Los vecinos desalojados de Grazalema (Cádiz) llegan este jueves al polideportivo de El Fuerte de Ronda (Málaga)EFE/Jorge Zapata

Grazalema, conocido por ser uno de los puntos más lluviosos de España, ha recogido el testigo de Adamuz primero, y Huelva después, para convertirse en el epicentro de la noticia.
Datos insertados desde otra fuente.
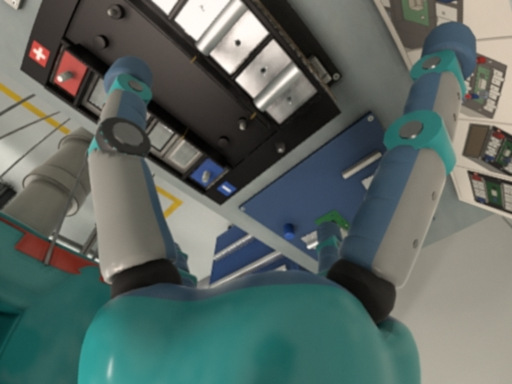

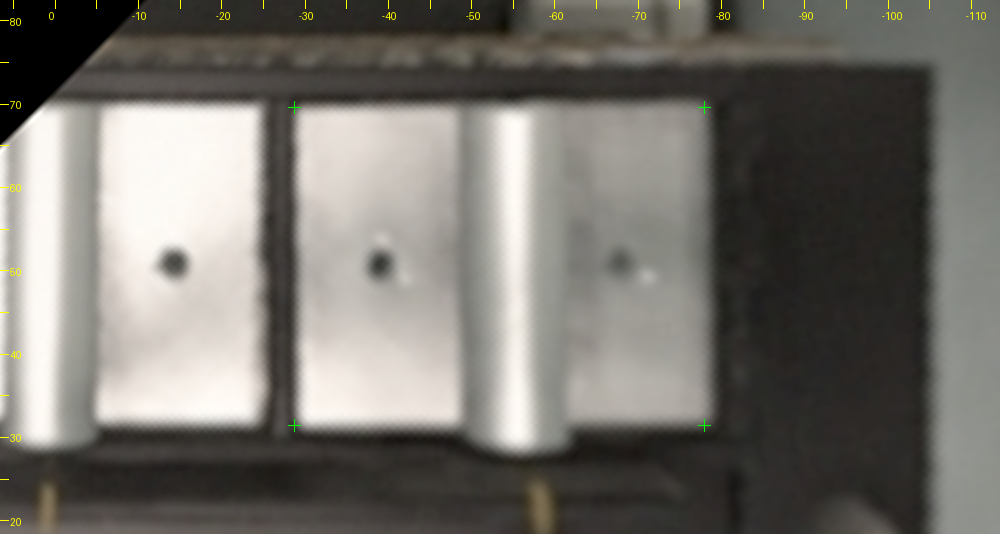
Sus calles se convirtieron en ríos y hasta los enchufes de las casas escupían el agua que entraba en las viviendas.

Los esfuerzos de los vecinos, apoyados por los militares de la UME (Unidad Militar de Emergencias) y los bomberos del Plan Infoca fueron baldíos y la Junta ordenó la evacuación completa del municipio.

Sus casi dos mil habitantes salieron de sus casas casi con lo puesto hasta la vecina Ronda, que al igual que hizo el pueblo de Adamuz con los pasajeros de los trenes, ha sacado lo mejor para atenderlos. El presidente Juanma Moreno ha estimado que hasta dentro de seis o siete días no podrán regresar a Grazalema. Es fundamental que pare de llover y revisar el acuífero. «La tierra ya no puede tragar más agua», explicó el alcalde serrano, Carlos Javier García.

Con el agua al cuello también han vivido otros lugares de la geografía andaluza. En Jerez de la Frontera (Cádiz) y sus alrededores hay miles de desalojados, y otros tantos han quedado aislados por la crecida del río Guadalete. En Huétor Tajar (Granada), los vecinos han pasado el viernes «con angustia, rodeados de agua» a causa del caudal del Genil. Y así un largo etcétera.

Mientras lo personal se recompone, algo que llevará tiempo, el tejido productivo andaluz queda muy dañado. El turismo venía sufriendo las consecuencias de la interrupción ferroviaria con Madrid. Y ahora, las borrascas han devastado el campo, con daños severos en miles de hectáreas de cultivos, lo que pone en riesgo las campañas agrícolas. Las inundaciones y desbordamientos han afectado a las infraestructuras, que necesitarán de miles de euros para su reconstrucción, y a la movilidad, ya muy delicada, ha quedado mermada.